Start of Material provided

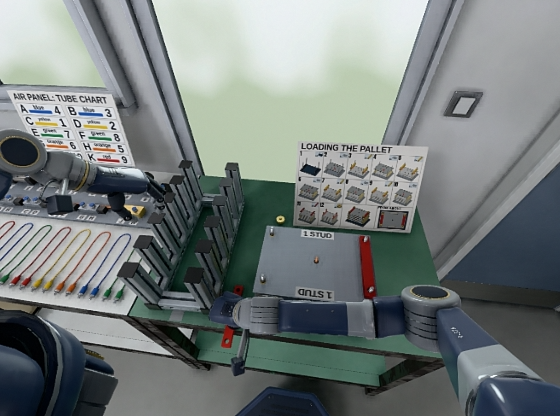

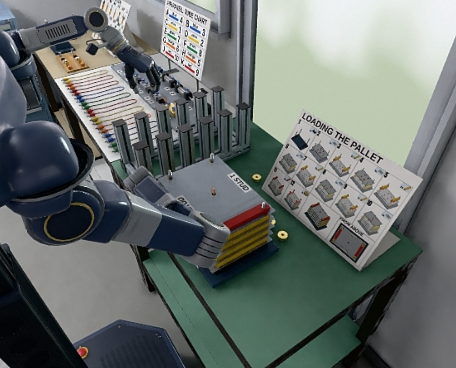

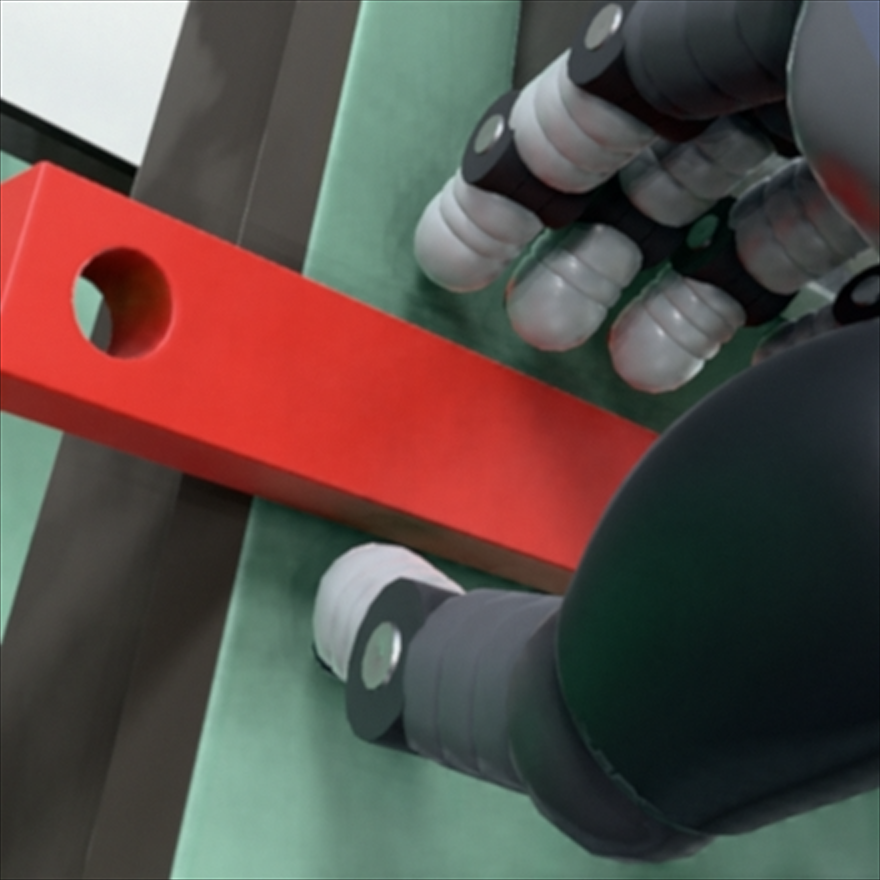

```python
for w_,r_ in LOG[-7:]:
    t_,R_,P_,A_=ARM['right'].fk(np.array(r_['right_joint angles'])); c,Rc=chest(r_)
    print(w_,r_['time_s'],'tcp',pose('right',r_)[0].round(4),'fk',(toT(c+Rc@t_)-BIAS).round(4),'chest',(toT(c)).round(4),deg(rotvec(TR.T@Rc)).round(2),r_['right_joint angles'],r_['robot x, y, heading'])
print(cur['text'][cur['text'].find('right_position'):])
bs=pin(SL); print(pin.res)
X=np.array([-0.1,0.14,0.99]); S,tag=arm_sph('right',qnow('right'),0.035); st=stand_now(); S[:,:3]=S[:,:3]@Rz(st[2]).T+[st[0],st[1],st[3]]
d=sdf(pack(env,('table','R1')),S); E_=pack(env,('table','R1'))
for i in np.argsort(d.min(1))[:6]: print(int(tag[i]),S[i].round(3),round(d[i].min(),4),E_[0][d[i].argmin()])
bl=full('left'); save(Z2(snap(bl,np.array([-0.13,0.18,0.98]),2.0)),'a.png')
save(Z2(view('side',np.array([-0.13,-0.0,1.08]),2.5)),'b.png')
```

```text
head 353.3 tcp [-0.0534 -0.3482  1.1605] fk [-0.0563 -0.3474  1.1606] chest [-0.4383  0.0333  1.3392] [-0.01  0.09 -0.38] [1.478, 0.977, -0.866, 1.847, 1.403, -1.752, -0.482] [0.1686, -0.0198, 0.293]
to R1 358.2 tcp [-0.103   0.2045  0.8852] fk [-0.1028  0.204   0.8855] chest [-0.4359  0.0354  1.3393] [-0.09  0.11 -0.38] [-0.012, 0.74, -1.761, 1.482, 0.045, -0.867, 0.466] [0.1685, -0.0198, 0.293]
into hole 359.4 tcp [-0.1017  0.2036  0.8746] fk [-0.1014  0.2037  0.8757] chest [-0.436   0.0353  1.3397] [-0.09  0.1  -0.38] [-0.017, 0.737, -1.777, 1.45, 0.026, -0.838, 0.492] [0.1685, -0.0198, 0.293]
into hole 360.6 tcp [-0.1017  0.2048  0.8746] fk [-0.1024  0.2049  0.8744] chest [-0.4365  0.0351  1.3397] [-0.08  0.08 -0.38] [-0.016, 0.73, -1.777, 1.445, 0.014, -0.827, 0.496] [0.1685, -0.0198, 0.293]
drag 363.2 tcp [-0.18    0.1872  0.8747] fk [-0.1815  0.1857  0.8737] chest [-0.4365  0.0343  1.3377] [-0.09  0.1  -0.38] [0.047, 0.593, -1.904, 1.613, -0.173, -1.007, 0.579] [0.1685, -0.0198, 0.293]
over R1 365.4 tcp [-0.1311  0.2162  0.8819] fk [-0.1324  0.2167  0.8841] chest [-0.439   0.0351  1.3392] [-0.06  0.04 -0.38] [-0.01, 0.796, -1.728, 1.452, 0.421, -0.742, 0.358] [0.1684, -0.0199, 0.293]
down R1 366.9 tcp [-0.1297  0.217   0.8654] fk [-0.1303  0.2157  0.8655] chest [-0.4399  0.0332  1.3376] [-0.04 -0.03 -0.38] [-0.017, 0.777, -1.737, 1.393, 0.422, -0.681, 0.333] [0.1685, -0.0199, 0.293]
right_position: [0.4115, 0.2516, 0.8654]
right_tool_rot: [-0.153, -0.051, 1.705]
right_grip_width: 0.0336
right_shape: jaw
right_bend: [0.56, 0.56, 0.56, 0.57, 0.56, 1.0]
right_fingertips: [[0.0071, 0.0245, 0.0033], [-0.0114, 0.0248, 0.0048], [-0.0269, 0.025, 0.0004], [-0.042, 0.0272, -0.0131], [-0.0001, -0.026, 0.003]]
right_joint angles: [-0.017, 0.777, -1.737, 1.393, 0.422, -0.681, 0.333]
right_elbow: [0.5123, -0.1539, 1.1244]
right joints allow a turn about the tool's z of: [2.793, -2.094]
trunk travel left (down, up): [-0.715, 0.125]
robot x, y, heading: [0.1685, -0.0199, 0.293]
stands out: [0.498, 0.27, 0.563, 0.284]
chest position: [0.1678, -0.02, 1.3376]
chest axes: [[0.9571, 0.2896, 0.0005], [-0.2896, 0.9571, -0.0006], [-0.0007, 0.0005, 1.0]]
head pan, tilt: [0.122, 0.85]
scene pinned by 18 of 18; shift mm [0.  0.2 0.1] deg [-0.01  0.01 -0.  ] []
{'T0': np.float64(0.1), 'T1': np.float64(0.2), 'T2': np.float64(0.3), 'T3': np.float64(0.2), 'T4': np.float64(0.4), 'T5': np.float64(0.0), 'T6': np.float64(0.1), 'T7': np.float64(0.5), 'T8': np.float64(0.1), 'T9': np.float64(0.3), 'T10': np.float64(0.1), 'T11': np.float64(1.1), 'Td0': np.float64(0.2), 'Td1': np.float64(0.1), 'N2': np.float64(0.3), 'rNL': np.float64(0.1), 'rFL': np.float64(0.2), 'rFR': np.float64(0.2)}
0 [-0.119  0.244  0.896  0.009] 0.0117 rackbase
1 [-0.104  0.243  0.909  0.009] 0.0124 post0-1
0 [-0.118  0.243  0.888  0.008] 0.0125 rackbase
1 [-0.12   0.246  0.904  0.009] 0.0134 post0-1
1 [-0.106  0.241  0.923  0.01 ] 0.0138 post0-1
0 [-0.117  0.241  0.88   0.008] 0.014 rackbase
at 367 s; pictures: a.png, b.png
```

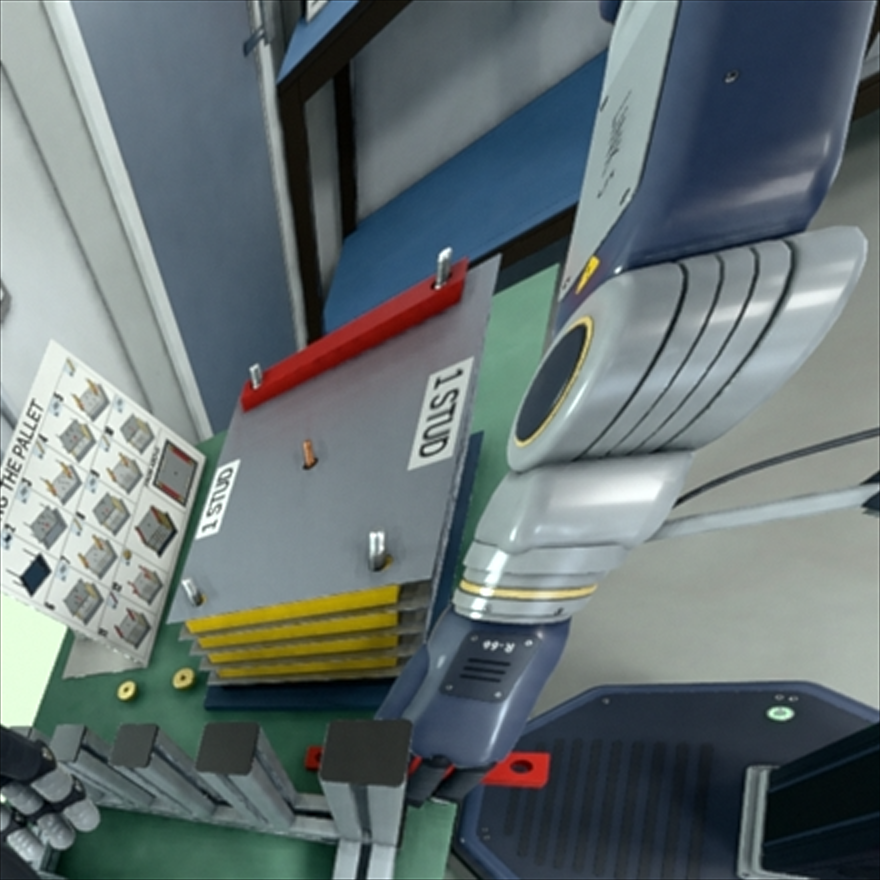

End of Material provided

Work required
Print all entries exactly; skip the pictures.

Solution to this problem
```python
for w_,r_ in LOG[-7:]:
    t_,R_,P_,A_=ARM['right'].fk(np.array(r_['right_joint angles'])); c,Rc=chest(r_)
    print(w_,r_['time_s'],'tcp',pose('right',r_)[0].round(4),'fk',(toT(c+Rc@t_)-BIAS).round(4),'chest',(toT(c)).round(4),deg(rotvec(TR.T@Rc)).round(2),r_['right_joint angles'],r_['robot x, y, heading'])
print(cur['text'][cur['text'].find('right_position'):])
bs=pin(SL); print(pin.res)
X=np.array([-0.1,0.14,0.99]); S,tag=arm_sph('right',qnow('right'),0.035); st=stand_now(); S[:,:3]=S[:,:3]@Rz(st[2]).T+[st[0],st[1],st[3]]
d=sdf(pack(env,('table','R1')),S); E_=pack(env,('table','R1'))
for i in np.argsort(d.min(1))[:6]: print(int(tag[i]),S[i].round(3),round(d[i].min(),4),E_[0][d[i].argmin()])
bl=full('left'); save(Z2(snap(bl,np.array([-0.13,0.18,0.98]),2.0)),'a.png')
save(Z2(view('side',np.array([-0.13,-0.0,1.08]),2.5)),'b.png')
```

```text
head 353.3 tcp [-0.0534 -0.3482  1.1605] fk [-0.0563 -0.3474  1.1606] chest [-0.4383  0.0333  1.3392] [-0.01  0.09 -0.38] [1.478, 0.977, -0.866, 1.847, 1.403, -1.752, -0.482] [0.1686, -0.0198, 0.293]
to R1 358.2 tcp [-0.103   0.2045  0.8852] fk [-0.1028  0.204   0.8855] chest [-0.4359  0.0354  1.3393] [-0.09  0.11 -0.38] [-0.012, 0.74, -1.761, 1.482, 0.045, -0.867, 0.466] [0.1685, -0.0198, 0.293]
into hole 359.4 tcp [-0.1017  0.2036  0.8746] fk [-0.1014  0.2037  0.8757] chest [-0.436   0.0353  1.3397] [-0.09  0.1  -0.38] [-0.017, 0.737, -1.777, 1.45, 0.026, -0.838, 0.492] [0.1685, -0.0198, 0.293]
into hole 360.6 tcp [-0.1017  0.2048  0.8746] fk [-0.1024  0.2049  0.8744] chest [-0.4365  0.0351  1.3397] [-0.08  0.08 -0.38] [-0.016, 0.73, -1.777, 1.445, 0.014, -0.827, 0.496] [0.1685, -0.0198, 0.293]
drag 363.2 tcp [-0.18    0.1872  0.8747] fk [-0.1815  0.1857  0.8737] chest [-0.4365  0.0343  1.3377] [-0.09  0.1  -0.38] [0.047, 0.593, -1.904, 1.613, -0.173, -1.007, 0.579] [0.1685, -0.0198, 0.293]
over R1 365.4 tcp [-0.1311  0.2162  0.8819] fk [-0.1324  0.2167  0.8841] chest [-0.439   0.0351  1.3392] [-0.06  0.04 -0.38] [-0.01, 0.796, -1.728, 1.452, 0.421, -0.742, 0.358] [0.1684, -0.0199, 0.293]
down R1 366.9 tcp [-0.1297  0.217   0.8654] fk [-0.1303  0.2157  0.8655] chest [-0.4399  0.0332  1.3376] [-0.04 -0.03 -0.38] [-0.017, 0.777, -1.737, 1.393, 0.422, -0.681, 0.333] [0.1685, -0.0199, 0.293]
right_position: [0.4115, 0.2516, 0.8654]
right_tool_rot: [-0.153, -0.051, 1.705]
right_grip_width: 0.0336
right_shape: jaw
right_bend: [0.56, 0.56, 0.56, 0.57, 0.56, 1.0]
right_fingertips: [[0.0071, 0.0245, 0.0033], [-0.0114, 0.0248, 0.0048], [-0.0269, 0.025, 0.0004], [-0.042, 0.0272, -0.0131], [-0.0001, -0.026, 0.003]]
right_joint angles: [-0.017, 0.777, -1.737, 1.393, 0.422, -0.681, 0.333]
right_elbow: [0.5123, -0.1539, 1.1244]
right joints allow a turn about the tool's z of: [2.793, -2.094]
trunk travel left (down, up): [-0.715, 0.125]
robot x, y, heading: [0.1685, -0.0199, 0.293]
stands out: [0.498, 0.27, 0.563, 0.284]
chest position: [0.1678, -0.02, 1.3376]
chest axes: [[0.9571, 0.2896, 0.0005], [-0.2896, 0.9571, -0.0006], [-0.0007, 0.0005, 1.0]]
head pan, tilt: [0.122, 0.85]
scene pinned by 18 of 18; shift mm [0.  0.2 0.1] deg [-0.01  0.01 -0.  ] []
{'T0': np.float64(0.1), 'T1': np.float64(0.2), 'T2': np.float64(0.3), 'T3': np.float64(0.2), 'T4': np.float64(0.4), 'T5': np.float64(0.0), 'T6': np.float64(0.1), 'T7': np.float64(0.5), 'T8': np.float64(0.1), 'T9': np.float64(0.3), 'T10': np.float64(0.1), 'T11': np.float64(1.1), 'Td0': np.float64(0.2), 'Td1': np.float64(0.1), 'N2': np.float64(0.3), 'rNL': np.float64(0.1), 'rFL': np.float64(0.2), 'rFR': np.float64(0.2)}
0 [-0.119  0.244  0.896  0.009] 0.0117 rackbase
1 [-0.104  0.243  0.909  0.009] 0.0124 post0-1
0 [-0.118  0.243  0.888  0.008] 0.0125 rackbase
1 [-0.12   0.246  0.904  0.009] 0.0134 post0-1
1 [-0.106  0.241  0.923  0.01 ] 0.0138 post0-1
0 [-0.117  0.241  0.88   0.008] 0.014 rackbase
at 367 s; pictures: a.png, b.png
```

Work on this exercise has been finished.